Em parcela significativa dos lugares em que a Starlink é acessada, ela é a principal e, muitas vezes, única opção de conectividade, na medida em que lugares remotos que encontravam dificuldades de infraestrutura para se manterem conectadas antes da chegada desse tipo de provedor. A título de exemplo, a Starlink chegou a 90% das cidades da Amazônia Legal.
Diante desse cenário, esse texto propõe reflexão sobre o que está em jogo na decisão do STF. O que o atual cenário de conectividade no Brasil nos ensina? Como o poder público, por meio de suas diversas instituições e formatos, age para proteger a soberania nacional e promover o acesso universal à internet?
As desigualdades de conectividade no Brasil: as regiões de difícil acesso e os satélites de baixa órbita
O acesso à internet é – ou ao menos deveria ser – um direito humano fundamental. Em 2011, a Organização das Nações Unidas reconheceu o direito humano “de buscar, receber e difundir informações e ideias de todo o tipo por meio da internet”. A nível nacional, a Constituição Brasileira, apesar de múltiplas emendas constitucionais apresentadas, ainda não consagrou o acesso à internet como um direito fundamental.
A internet não se apresenta, hoje, apenas como uma forma de acesso à informação e expressão, mas também como um meio de efetivação de direitos básicos, como direito à saúde, à educação, à segurança e aos direitos políticos. Em um contexto em que as políticas públicas estão cada vez mais digitalizadas, em que a transformação digital do setor público cresce, com o emprego estratégico de recursos e capacidades para a adoção de novas tecnologias em diferentes fases dos processos, operações e da própria mentalidade da gestão pública, garantir o acesso à internet é também possibilitar às pessoas o acesso às políticas públicas.

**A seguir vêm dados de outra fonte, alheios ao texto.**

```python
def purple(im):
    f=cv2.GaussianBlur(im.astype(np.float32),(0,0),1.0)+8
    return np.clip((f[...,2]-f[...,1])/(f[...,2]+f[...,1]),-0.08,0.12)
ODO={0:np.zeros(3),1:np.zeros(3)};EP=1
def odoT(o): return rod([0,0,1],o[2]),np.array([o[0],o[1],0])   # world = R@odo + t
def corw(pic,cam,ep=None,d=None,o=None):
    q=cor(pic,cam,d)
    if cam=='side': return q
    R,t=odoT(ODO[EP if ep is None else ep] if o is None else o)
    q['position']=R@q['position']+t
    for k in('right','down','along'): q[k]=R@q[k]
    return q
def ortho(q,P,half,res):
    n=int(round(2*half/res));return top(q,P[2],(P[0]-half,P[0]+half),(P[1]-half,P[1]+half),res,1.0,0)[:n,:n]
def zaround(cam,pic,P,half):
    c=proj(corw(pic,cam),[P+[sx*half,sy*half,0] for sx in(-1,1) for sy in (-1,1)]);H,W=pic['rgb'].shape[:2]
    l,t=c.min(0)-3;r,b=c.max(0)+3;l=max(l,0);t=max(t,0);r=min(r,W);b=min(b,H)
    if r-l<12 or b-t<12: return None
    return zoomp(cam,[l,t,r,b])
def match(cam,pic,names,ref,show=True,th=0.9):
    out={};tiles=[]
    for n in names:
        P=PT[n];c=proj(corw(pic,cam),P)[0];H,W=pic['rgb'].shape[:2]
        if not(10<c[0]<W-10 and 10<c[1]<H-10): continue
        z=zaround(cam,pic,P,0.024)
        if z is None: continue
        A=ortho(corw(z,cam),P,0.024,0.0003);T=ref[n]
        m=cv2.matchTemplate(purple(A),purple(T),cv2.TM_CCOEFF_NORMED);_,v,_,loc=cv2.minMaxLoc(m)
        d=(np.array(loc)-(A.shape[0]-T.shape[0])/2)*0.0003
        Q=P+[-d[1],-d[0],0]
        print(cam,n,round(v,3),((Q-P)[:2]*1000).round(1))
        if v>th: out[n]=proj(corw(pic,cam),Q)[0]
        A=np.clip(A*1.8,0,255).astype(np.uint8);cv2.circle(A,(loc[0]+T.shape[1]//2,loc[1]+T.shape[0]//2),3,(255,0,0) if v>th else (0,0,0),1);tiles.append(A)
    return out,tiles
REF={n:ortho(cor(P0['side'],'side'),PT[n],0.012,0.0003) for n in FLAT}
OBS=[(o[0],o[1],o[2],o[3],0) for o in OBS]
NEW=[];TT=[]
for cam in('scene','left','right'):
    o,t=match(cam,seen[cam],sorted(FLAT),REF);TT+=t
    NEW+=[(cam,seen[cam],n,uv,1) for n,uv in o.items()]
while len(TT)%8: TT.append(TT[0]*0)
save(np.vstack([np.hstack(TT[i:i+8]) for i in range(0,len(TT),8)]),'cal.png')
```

Contudo, no Brasil, esse acesso não chega para todos. De acordo com a TIC Domicílios, 84% dos lares brasileiros têm algum acesso à internet, independente da velocidade ou do tipo de conexão. O número pode parecer alto, especialmente se compararmos com índices de quase 10 anos atrás: em 2015, apenas 51% dos domicílios estavam conectados. Apesar desse crescimento, a distribuição regional do acesso não é uniforme. A região Sul e Sudeste registram 89% e 85% de domicílios com conexão, respectivamente. Em contraste, nas regiões Nordeste e Norte, os percentuais decrescem para 80 e 78% de domicílios com algum acesso à internet. Quando analisamos os dados de conectividade significativa, as discrepâncias são ainda maiores. De acordo com a pesquisa do NIC.br, 57% dos usuários de internet no Brasil têm condições insatisfatórias de conectividade. A investigação aponta que as regiões Norte e Nordeste têm condições inferiores de conectividade significativa no Brasil, quando comparadas ao Sul e Sudeste. O Norte e Nordeste têm as piores notas de conexão, com apenas 11% e 10% dos habitantes, respectivamente, com acesso considerado de alta qualidade.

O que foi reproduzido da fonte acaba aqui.